Summary
Community is a complex and moving phenomena. I have only “scratched the surface” in my study of Black Mountain College. Likewise, I am still a beginning learner/participant in my understanding of the philosophical and theoretical ideas and practice emerging at the European Graduate School. My perspective on both schools is both informed and limited by my own cultural background as a Southern Appalachian woman, trained primarily in the discipline and discourse of American psychology. Yet as I study both schools, I am inspired. Each school, in itself, is an act of artistic making, a work of art. William Doty (2000) says that cultures and communities that survive and flourish are those that can tell their stories and honor them. We have begun to tell our story and to honor it.

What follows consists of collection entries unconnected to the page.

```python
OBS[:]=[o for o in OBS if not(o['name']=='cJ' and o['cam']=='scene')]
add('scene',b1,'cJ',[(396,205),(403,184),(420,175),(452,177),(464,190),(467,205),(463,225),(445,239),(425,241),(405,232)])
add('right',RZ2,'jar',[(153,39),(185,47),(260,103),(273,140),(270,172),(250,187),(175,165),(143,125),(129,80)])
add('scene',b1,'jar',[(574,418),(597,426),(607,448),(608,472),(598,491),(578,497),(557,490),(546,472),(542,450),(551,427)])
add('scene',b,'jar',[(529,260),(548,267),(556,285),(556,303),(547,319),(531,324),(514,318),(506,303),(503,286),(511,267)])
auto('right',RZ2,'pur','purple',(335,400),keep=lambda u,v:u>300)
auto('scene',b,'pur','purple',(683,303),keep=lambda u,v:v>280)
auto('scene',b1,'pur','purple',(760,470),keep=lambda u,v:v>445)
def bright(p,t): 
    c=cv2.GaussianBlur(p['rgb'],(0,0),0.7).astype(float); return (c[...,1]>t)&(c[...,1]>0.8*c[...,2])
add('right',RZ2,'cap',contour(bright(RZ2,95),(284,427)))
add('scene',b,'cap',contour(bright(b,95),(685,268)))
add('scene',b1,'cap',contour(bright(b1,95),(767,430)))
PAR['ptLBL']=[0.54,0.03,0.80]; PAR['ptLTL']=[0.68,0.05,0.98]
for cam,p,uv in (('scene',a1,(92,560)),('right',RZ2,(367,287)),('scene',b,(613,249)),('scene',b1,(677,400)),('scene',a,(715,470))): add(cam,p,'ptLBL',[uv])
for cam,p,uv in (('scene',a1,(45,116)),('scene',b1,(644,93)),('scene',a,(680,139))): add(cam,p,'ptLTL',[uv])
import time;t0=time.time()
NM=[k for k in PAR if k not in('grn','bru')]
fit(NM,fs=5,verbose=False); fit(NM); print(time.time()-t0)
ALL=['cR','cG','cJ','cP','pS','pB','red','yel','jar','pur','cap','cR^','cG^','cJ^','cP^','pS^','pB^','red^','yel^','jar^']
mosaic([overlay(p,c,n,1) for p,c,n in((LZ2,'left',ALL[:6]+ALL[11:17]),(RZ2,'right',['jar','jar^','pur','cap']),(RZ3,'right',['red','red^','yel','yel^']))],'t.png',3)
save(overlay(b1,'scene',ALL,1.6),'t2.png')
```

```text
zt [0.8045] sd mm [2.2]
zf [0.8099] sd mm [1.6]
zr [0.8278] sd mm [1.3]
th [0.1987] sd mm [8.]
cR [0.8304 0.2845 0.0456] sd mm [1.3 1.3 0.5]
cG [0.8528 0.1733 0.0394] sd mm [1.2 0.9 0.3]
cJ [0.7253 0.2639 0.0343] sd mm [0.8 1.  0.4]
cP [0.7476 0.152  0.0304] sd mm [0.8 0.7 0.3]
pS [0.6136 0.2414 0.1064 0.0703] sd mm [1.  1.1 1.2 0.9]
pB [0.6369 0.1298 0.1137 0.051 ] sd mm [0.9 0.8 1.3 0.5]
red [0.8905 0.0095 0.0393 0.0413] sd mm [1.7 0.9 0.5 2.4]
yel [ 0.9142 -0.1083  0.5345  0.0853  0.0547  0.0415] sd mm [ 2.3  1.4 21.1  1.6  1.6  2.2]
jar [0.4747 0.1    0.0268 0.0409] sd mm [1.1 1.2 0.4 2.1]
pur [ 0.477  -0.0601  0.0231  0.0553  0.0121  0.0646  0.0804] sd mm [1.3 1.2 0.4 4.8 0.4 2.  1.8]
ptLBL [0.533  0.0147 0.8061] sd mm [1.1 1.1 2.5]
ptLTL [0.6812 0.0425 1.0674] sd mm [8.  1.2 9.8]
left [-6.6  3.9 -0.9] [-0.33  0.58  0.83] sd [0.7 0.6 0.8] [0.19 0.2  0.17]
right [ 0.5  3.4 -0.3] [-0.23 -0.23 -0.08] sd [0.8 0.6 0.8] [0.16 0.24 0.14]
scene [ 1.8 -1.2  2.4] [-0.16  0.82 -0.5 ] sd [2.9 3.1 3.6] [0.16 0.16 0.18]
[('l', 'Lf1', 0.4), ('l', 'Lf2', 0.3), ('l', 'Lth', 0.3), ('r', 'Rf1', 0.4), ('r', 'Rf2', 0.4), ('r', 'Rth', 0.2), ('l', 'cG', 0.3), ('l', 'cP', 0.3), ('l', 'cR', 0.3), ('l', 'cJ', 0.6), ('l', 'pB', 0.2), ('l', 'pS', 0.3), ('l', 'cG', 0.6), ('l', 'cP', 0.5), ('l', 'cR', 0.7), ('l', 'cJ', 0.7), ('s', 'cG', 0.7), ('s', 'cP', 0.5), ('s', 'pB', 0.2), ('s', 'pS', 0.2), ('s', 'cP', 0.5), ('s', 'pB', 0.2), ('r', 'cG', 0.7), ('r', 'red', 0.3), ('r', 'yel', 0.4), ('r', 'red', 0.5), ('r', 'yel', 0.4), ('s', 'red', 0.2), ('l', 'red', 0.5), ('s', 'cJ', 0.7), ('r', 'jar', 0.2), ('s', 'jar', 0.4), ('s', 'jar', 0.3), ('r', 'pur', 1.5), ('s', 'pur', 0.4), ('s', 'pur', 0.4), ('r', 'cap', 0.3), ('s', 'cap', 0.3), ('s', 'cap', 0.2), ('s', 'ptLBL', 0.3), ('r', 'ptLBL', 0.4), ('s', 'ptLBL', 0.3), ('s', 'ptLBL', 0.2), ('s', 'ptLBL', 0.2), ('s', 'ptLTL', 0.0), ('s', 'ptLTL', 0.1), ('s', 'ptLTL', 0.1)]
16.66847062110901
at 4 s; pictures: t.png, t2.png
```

Twenty years ago in the midst of the woods where I walk every day, there was an open field, full of grasses and wildflowers. Then small pine seedlings began to sprout in the open area, where sunlight was available. Now there is a pine forest. Tall pines arch over the trail, their branches forming an arc like a cathedral over the soft carpet of needles which line the path there. Mary Emma Harris (1987) says that Black Mountain was not an institution but a process. At the European Graduate School, we too are a process, and we are in process, changing, still seeding the open spaces with new growth, still opening to what has yet to emerge. Mervin Lane (1990) said that it is the spirit of the enterprise at Black Mountain that has had a “long-range resonating effect” on the arts, on education, and on American culture. I wonder what long-range resonating effect may be wrought by what we make here.